Few jobs have been surrounded by as much hyperbole as has Data Scientist. The Harvard Business Review referred to as “The Sexiest Job of the 21st Century.”
What is the scope of Data Science?
Regardless of where you stand on the matter of Data Science sexiness, it’s simply impossible to ignore the continuing importance of data, and our ability to analyze, organize, and contextualize it.
So, the role is here to stay, but unquestionably, the specifics of what a Data Scientist does will evolve. With technologies like Machine Learning becoming ever-more commonplace. Emerging fields like Deep Learning gaining significant traction amongst researchers and engineers—and the companies that hire them—Data Scientists continue to ride the crest of an incredible wave of innovation and technological progress.
Critical skills for Data Scientists
Data scientists can be considered well paid, but they earn those healthy paychecks. Success as a data scientist is likely to require a mastery of both hard and soft skills. You may be required to execute a complex database query, but also interface comfortably with data users and producers throughout your organization. Here’s a rundown of the primary areas in which a would-be data scientist should aspire to excel:
1. Data-Driven Problem Solving
A data scientist is likely to know how to productively approach a problem. This means identifying a situation’s salient features, figuring out how to frame a question that will yield the desired answer, deciding what approximations make sense, and consulting the right co-workers at the appropriate junctures of the analytic process. All of that in addition to knowing which data science methods to apply to the problem at hand.
Data scientists use a variety of programming languages and software packages to flexibly and efficiently extract, clean, analyze, and visualize data. An aspiring data scientist will want to be familiar with at least these five:
- Python is one of the trending programming languages used for Data Analytics. The Data Analytics and Data Processing libraries have been developed for Python, however, the likes of Bank of America and Facebook are using Python for data science. The high-level programming language is powerful, fast, friendly, open, and easy to learn.

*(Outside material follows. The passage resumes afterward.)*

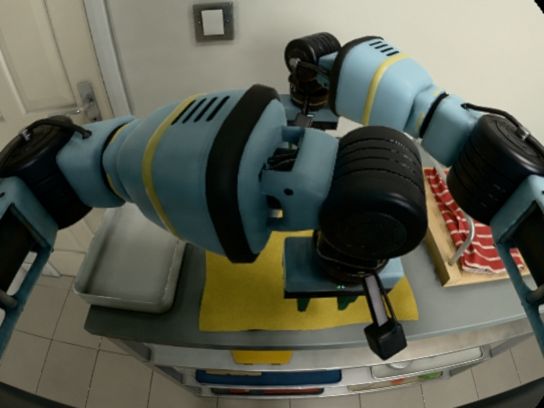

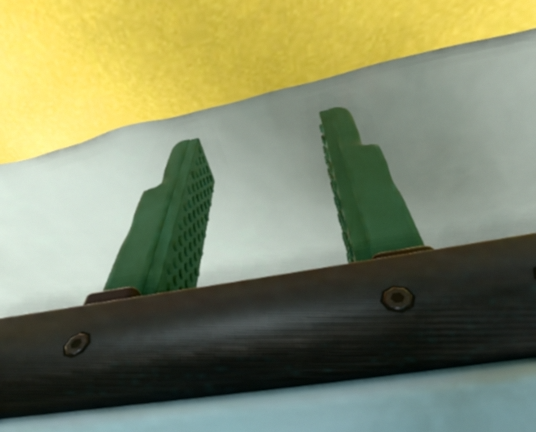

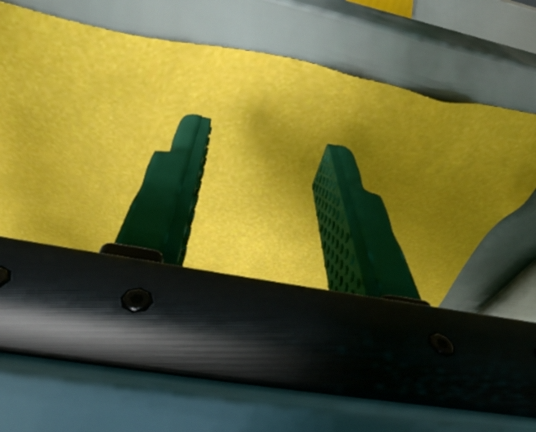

- R was once confined almost exclusively to academia, but social networking services, financial institutions, and media outlets now use this programming language and software environment for statistical analysis, data visualization, and predictive modeling.
- SQL, or Structured Query Language, is a special-purpose programming language for managing data held in relational database management systems. Some of what you can do with SQL—data insertion, queries, updating and deleting, schema creation and modification, and data access control—you can also accomplish with R, Python, or even Excel, but writing your own SQL code could be more efficient and yield reproducible scripts.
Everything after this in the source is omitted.